Douglas A. McIntyre is the co-founder, chief executive officer and editor in chief of 24/7 Wall St. and 24/7 Tempo. He has held these jobs since 2006.

McIntyre has written thousands of articles for 24/7 Wall St. He is an expert on corporate finance, the automotive industry, media companies and international finance. He has edited articles on national demographics, sports, personal income and travel.

His work has been quoted or mentioned in The New York Times, The Wall Street Journal, Los Angeles Times, The Washington Post, NBC News, Time, The New Yorker, HuffPost USA Today, Business Insider, Yahoo, AOL, MarketWatch, The Atlantic, Bloomberg, New York Post, Chicago Tribune, Forbes, The Guardian and many other major publications. McIntyre has been a guest on CNBC, the BBC and television and radio stations across the country.

A magna cum laude graduate of Harvard College, McIntyre also was president of The Harvard Advocate. Founded in 1866, the Advocate is the oldest college publication in the United States.

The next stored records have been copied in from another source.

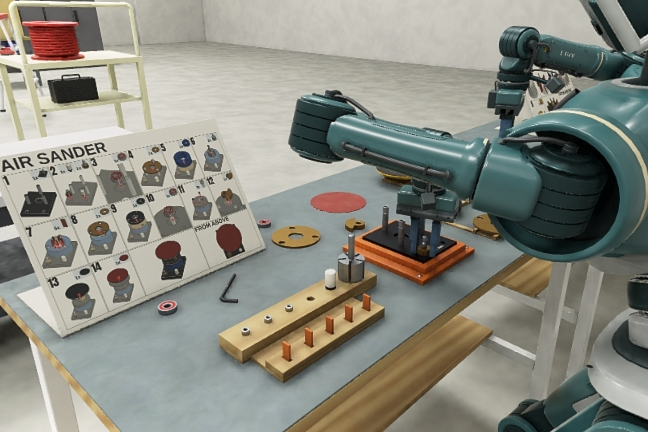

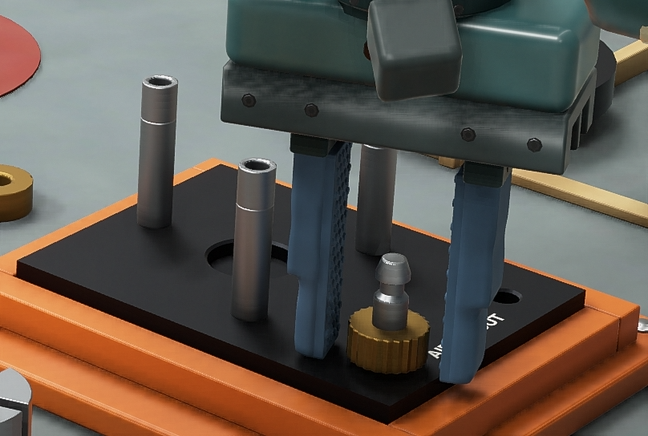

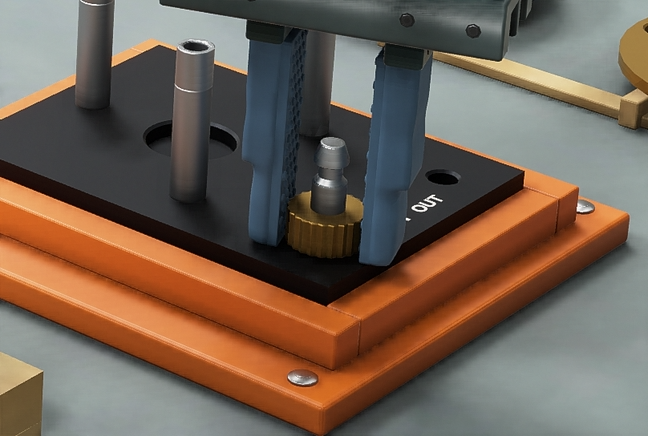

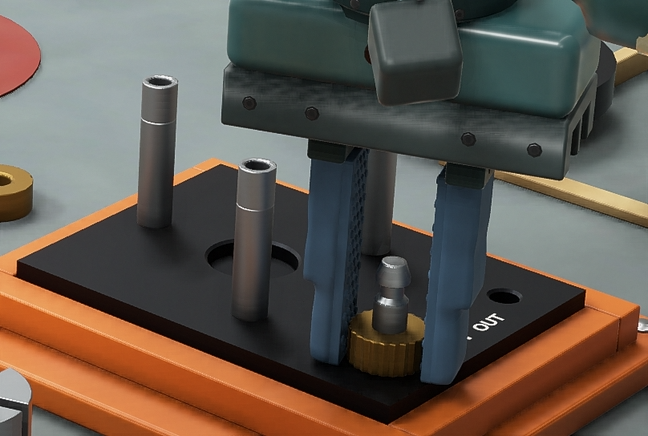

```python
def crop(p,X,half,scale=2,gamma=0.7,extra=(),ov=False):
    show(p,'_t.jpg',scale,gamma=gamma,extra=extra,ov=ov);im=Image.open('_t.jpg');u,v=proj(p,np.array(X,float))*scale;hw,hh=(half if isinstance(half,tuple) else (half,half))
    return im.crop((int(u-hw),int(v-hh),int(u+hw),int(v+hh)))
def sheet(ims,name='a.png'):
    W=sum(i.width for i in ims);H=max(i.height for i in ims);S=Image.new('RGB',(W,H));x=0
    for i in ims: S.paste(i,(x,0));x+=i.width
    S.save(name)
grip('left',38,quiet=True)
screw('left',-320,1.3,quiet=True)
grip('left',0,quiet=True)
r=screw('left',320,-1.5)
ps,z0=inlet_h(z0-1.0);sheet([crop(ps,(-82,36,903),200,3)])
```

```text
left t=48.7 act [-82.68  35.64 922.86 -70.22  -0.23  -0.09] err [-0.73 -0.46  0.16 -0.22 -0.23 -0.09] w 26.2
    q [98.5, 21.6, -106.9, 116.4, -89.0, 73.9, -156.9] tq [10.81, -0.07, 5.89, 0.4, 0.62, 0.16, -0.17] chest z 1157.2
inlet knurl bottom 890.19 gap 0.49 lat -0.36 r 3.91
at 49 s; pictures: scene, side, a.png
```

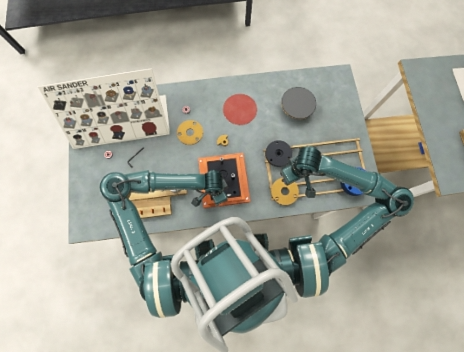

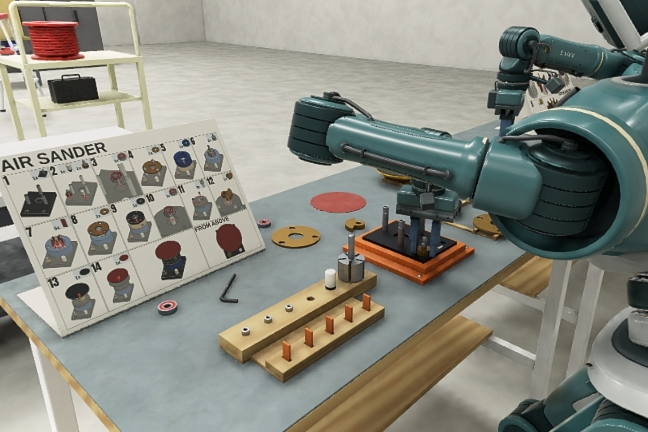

TheStreet.com, Comps.com and Edgar Online are some of the public companies for which McIntyre served on the board of directors. He was a Vicinity Corporation board member when the company was sold to Microsoft in 2002. He served on the audit committees of some of these companies.

McIntyre has been the CEO of FutureSource, a provider of trading terminals and news to commodities and futures traders. He was president of Switchboard, the online phone directory company. He served as chairman and CEO of On2 Technologies, the video compression company that provided video compression software for Adobe’s Flash. Google bought On2 in 2009.